Following the publication of the Civil Justice Council’s interim report on litigation funding, industry leaders and experts have opined on the future direction of UK’s funding market. At a recent industry conference, attendees were treated to the views of the head of one of the country’s most important judicial bodies when it comes to litigation funding.
Reporting by CDR covers remarks delivered by Andrew Lenon KC, chairman of the Competition Appeal Tribunal (CAT) at the Global Class Actions Symposium. The keynote speech on the second day of the symposium saw Lenon discuss the current state of the CAT and the involvement of third-party funding, which he described as “essential to the success of the collective proceedings regime.”

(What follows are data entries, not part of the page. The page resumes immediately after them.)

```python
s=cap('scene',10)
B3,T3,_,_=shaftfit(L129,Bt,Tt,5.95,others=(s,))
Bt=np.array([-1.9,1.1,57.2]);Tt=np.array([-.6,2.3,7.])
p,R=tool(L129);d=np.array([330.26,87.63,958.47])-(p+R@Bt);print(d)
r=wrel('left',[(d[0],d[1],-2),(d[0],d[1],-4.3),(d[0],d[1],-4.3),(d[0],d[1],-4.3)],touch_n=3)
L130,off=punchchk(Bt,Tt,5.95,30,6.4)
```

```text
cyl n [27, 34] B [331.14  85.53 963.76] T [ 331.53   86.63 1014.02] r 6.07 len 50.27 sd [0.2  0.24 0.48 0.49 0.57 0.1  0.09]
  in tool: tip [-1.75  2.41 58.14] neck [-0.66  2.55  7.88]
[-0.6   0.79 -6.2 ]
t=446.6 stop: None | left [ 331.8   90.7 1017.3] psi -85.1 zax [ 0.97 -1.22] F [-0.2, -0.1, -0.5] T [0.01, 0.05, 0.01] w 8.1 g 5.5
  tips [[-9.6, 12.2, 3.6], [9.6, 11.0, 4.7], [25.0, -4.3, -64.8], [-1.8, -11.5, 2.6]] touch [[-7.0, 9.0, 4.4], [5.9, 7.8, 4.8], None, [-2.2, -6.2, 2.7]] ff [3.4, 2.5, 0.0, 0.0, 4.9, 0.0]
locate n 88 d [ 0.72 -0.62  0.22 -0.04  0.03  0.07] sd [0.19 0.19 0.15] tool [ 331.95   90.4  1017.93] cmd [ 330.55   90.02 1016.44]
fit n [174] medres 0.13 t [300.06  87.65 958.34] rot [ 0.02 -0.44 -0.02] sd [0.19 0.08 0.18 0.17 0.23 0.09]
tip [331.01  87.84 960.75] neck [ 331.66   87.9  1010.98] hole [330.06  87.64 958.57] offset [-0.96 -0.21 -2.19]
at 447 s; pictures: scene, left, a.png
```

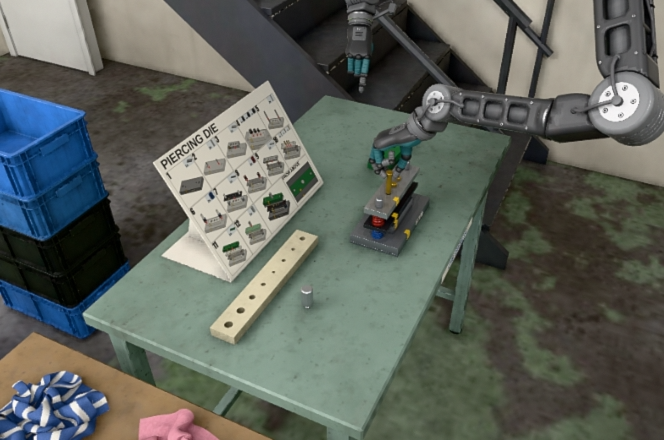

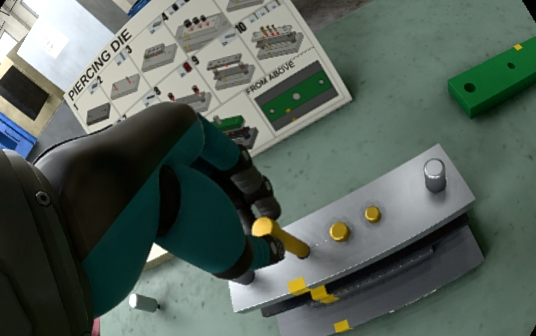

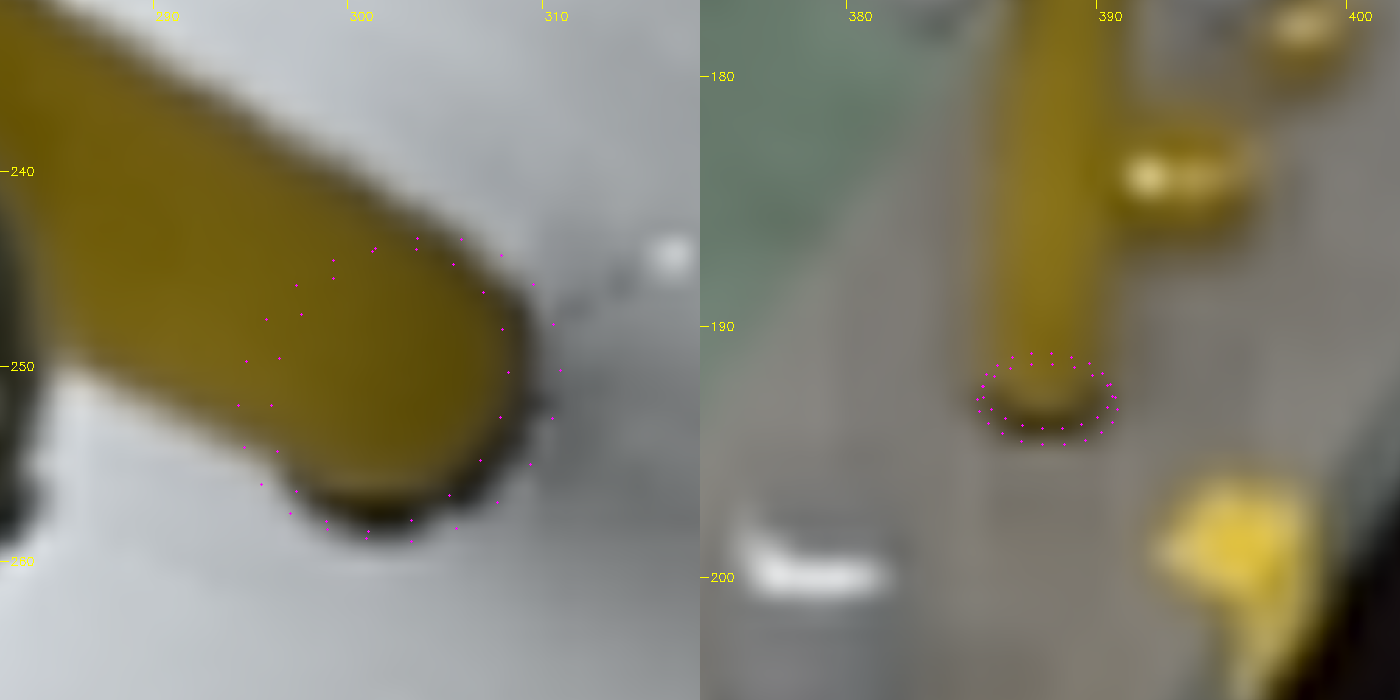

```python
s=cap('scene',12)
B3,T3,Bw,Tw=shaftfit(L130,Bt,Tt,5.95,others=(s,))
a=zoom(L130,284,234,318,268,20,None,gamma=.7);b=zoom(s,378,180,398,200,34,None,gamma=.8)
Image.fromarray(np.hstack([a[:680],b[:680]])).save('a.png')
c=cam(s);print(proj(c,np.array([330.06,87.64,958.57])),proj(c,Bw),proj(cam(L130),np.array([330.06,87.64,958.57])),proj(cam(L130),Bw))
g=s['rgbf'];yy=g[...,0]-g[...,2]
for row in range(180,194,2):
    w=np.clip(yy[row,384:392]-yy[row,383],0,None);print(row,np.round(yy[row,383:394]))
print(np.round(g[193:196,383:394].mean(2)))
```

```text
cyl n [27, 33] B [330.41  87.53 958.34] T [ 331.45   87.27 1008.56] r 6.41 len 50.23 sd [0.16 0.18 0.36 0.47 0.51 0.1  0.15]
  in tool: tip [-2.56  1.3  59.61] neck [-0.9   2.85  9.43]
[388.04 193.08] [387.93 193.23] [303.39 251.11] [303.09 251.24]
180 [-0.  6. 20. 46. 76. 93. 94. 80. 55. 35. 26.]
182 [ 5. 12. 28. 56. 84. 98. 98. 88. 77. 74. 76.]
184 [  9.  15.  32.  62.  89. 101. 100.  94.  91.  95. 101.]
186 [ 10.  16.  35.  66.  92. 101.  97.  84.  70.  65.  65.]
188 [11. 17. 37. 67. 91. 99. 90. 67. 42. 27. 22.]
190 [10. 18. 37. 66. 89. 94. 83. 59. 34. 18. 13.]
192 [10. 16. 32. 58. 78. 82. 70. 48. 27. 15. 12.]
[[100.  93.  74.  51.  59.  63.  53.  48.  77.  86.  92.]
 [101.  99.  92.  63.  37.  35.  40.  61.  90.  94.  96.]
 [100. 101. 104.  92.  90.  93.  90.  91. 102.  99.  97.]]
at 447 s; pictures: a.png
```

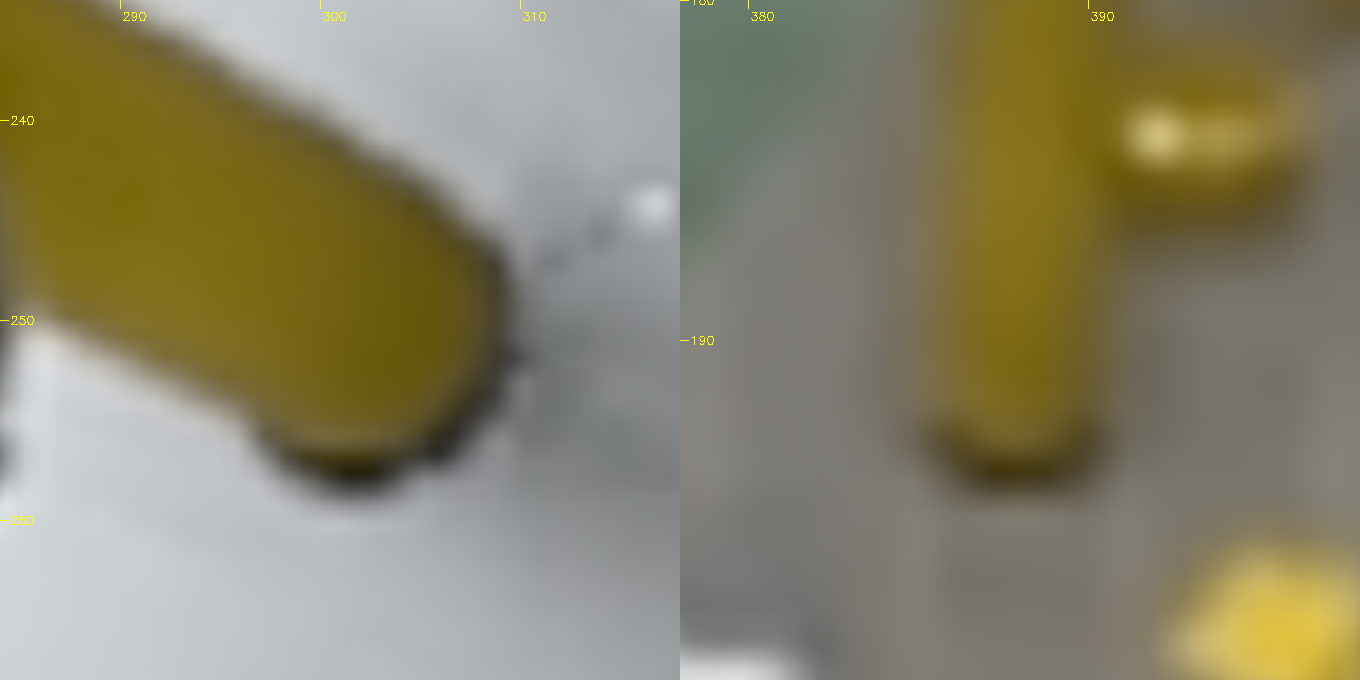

Lenon noted that despite the period of uncertainty in the initial aftermath of the PACCAR decision, he suggested that “it seems likely that the UK market for litigation funding and collective proceedings will continue to grow.” Furthermore, Lenon argued that in this growth environment, the result would be the emergence of a “fully functioning competitive market for litigation funding.”
The CAT’s chairman emphasised the tribunal’s role “to clarify the legal principles relating to funding arrangements”, with a focus on ensuring that “collective proceedings do not become a cash cow to funders and lawyers, with minimal returns to class members.” However, in a welcome nod to funders and lawyers alike, Lenon assured that the CAT “will be slow to interfere with funding arrangements freely negotiated between funders and class representatives.”
Whilst he acknowledged that the CAT must keep a close eye to ensure that funder’s fees and legal costs do not spiral out of control, Lenon agreed that it was “entirely legitimate for funders to seek a return on their investment.” In summarising the CAT’s position on interfering with litigation funding agreements, Lenon said that “the tribunal should therefore be slow to second guess.”